House Democrats’ second in command, Steny Hoyer (D-MD) refused to commit to putting the Democrats’ impeachment plan to a floor vote and told reporters he had not yet read the piece of draft legislation that Demcorats released Tuesday night.

Elsewhere, Democrats refused to give a timeline for any vote on impeachment, preferring instead to direct attention toward an “impeachment resolution” than commit to any concrete timetable for impeachment proceedings.

Hoyer seemed to indicate to VICE News Tuesday that he’d been left in the dark on the draft impeachment resolution, telling reporters that he was unable to give any further details on what was involved in the “resolution” or when the House might take a formal vote on it.

“We’re going to have to consider, whether or not it’s ready to go on Thursday,” Hoyer said. “I hope that’s the case.”

But Hoyer wasn’t clear on what “it” was, specifically.

“This is not an impeachment resolution,” Hoyer continued. “I don’t know what an impeachment resolution is.”

Pelosi also told reporters earlier this week that the draft legislation wasn’t an “impeachment resolution,” but House Democrats titled their Wednesday release as an “impeachment resolution,” adding to the confusion.

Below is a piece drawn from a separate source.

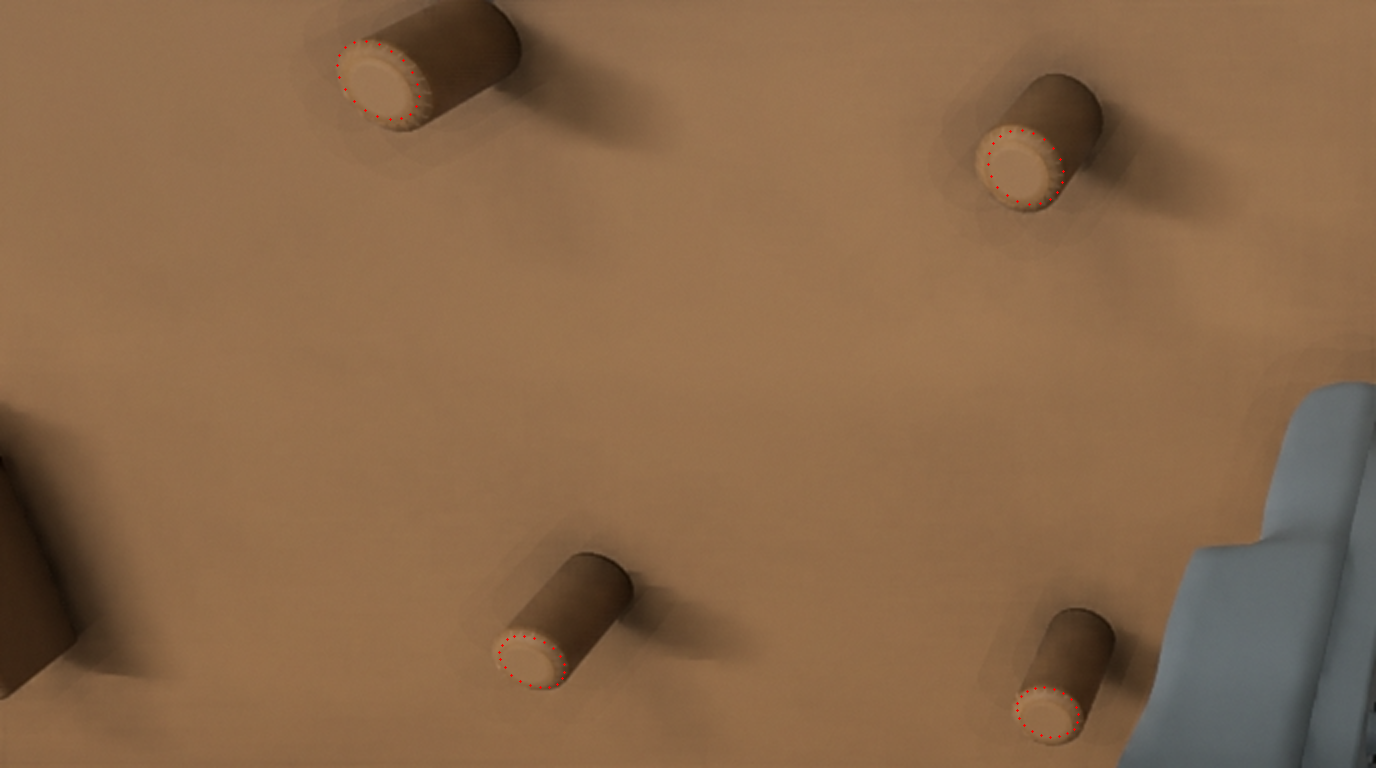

Speaking to reporters Monday, Pelosi claimed that the House would vote on a resolution that “affirms the ongoing, existing investigation” and “establishes the procedure for hearings that are open to the American people, authorizes the disclosure of deposition transcripts, outlines procedures to transfer evidence to the Judiciary Committee as it considers potential articles of impeachment, and sets forth due process rights for the president and his Counsel,” according to the Washington Examiner.

“We are taking this step to eliminate any doubt as to whether the Trump Administration may withhold documents, prevent witness testimony, disregard duly authorized subpoenas, or continue obstructing the House of Representatives,” she added.

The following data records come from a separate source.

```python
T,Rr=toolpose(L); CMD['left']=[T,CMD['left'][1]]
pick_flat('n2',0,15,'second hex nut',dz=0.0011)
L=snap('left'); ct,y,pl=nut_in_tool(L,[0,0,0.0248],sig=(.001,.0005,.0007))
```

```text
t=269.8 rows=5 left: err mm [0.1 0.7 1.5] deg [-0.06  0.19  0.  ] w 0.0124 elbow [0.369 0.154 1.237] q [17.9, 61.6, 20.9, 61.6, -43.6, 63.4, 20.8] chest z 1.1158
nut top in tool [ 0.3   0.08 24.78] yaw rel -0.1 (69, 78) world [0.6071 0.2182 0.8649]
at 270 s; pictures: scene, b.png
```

If that seems like a rather non-committal piece of legislation, that’s because it is. No House resolution will compel a reticent White House to provide documents or witnesses if it has no intention of doing so, or, as in this case, does not see the impeachment inquiry as legitimate, and the resolution likely would not be binding enough on House Democrats to resolve the White House’s concerns about due process.

Indeed, when the draft legislation dropped Wednesday night, it included some basic boilerplate language about due process, but mostly signaled Democrats’ intent to change the process of their inquiry, from closed door hearings to open testimony on the floor of Congress. It also contained a provision gives ” [the House] Intelligence panel … sole authority to conduct the public hearings.”

That leaves Rep. Adam Schiff in charge of approving all witnesses, much to the chagrin of Republican legislators.

But they may not have to worry about the Schiff-led hearings just yet.

Monday, when Pelosi made her statements, however, Democrats were counting on a Thursday vote, and were proceeding as if the voting calendar was ironclad. Wednesday morning, however, it became clear that Democrats won’t be bringing the “impeachment resolution” up for a vote on Thursday, or perhaps, given that most legislators leave town to return to their home districts Thursday night, at any time this week.

“Hoyer, who controls the floor schedule, would not fully commit to holding the vote on Thursday,” according to the Washington Examiner. “‘We are going to have to consider whether or not it is ready to go on Thursday,’ Hoyer said.”